I use Logic's Drummer to create patterns, it seems so much easier than step editing plus you can always convert the track to midi and edit it. I do acknowledge that the included virtual drummers don't cover very many genres.

But what I really wanted to point out is that if you choose a Producer Kit from the instrument library you get a channel for each drum, sometimes two for kick and snare, plus overheads and room mics.
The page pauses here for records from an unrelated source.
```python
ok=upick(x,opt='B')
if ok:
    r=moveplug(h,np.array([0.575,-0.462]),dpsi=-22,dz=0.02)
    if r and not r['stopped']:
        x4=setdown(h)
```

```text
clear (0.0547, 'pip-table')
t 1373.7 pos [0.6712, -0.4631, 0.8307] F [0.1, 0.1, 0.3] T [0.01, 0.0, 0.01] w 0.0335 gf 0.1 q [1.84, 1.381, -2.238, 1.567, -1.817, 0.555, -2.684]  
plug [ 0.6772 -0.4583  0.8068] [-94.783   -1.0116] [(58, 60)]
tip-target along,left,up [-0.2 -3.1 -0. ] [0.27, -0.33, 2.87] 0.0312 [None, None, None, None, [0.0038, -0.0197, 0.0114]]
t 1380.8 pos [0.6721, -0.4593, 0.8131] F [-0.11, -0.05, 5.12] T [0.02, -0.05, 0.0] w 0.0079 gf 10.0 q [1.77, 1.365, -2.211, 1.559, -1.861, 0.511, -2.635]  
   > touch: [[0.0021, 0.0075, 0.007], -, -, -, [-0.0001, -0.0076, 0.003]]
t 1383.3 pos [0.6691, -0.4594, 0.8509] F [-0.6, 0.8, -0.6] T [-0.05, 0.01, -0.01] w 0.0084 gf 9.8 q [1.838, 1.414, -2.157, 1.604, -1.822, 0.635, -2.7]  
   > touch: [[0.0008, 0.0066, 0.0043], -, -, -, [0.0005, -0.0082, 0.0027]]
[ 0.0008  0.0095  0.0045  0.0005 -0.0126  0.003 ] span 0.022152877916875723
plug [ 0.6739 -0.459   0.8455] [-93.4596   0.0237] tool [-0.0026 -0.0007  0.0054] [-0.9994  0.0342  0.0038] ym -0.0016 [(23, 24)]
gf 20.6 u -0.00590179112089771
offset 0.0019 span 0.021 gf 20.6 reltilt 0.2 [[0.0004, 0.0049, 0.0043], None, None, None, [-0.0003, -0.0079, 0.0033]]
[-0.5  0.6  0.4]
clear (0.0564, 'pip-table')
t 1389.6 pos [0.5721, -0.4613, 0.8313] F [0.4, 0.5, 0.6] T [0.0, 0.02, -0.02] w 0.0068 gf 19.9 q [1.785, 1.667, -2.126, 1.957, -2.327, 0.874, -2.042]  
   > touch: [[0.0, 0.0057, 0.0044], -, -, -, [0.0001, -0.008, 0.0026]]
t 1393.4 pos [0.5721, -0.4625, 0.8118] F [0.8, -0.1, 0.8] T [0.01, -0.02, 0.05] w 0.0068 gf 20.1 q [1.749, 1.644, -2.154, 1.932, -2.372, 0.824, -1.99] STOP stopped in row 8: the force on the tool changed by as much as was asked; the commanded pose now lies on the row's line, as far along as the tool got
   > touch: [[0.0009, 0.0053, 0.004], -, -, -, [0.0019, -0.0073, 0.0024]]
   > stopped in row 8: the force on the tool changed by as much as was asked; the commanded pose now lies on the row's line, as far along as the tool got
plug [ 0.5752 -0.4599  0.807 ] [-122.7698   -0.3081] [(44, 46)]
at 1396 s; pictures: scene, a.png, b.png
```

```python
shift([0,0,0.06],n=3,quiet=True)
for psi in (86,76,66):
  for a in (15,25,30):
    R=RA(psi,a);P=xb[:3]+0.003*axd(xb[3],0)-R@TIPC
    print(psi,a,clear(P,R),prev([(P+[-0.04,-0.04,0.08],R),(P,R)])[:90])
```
Then you can mix away to your heart's content.

J
 
I use the drum instrument (Addictive / Steven Slate Digital 4) via my DAW (Reaper), as Steen suggested, and can thus do whatever the hell I want to whichever drum sound I need to whenever the hell I want to in the context of the entire mix.

Only way to fly... YMMV.
 
I use the drum instrument (Addictive / Steven Slate Digital 4) via my DAW (Reaper), as Steen suggested, and can thus do whatever the hell I want to whichever drum sound I need to whenever the hell I want to in the context of the entire mix.

Only way to fly... YMMV.

This ain't Facebook, but I 'LIKE' this! ^^^
 
Steenamaroo, what exactly do you mean by 'sorting the structure'?

I just mean write/create/build/play your drum track, then export the individual tracks as wavs.
I put emphasis on this because once the tracks are wavs, you cannot alter them as you can alter midi notation.
 
Actually in Ableton, if you go that way, you can create your own drum kit if you prefer, get all of your EQ, Compression, what every you need and build on drum rack. Then Map that to MIDI and you have a complete drum kit.

I use Superior Drummer, but if I wanted to design my own kit, all the tools Ableton has, no reason you can't get some good samples and build your own. Look up on youtube on how to build a instrument rack.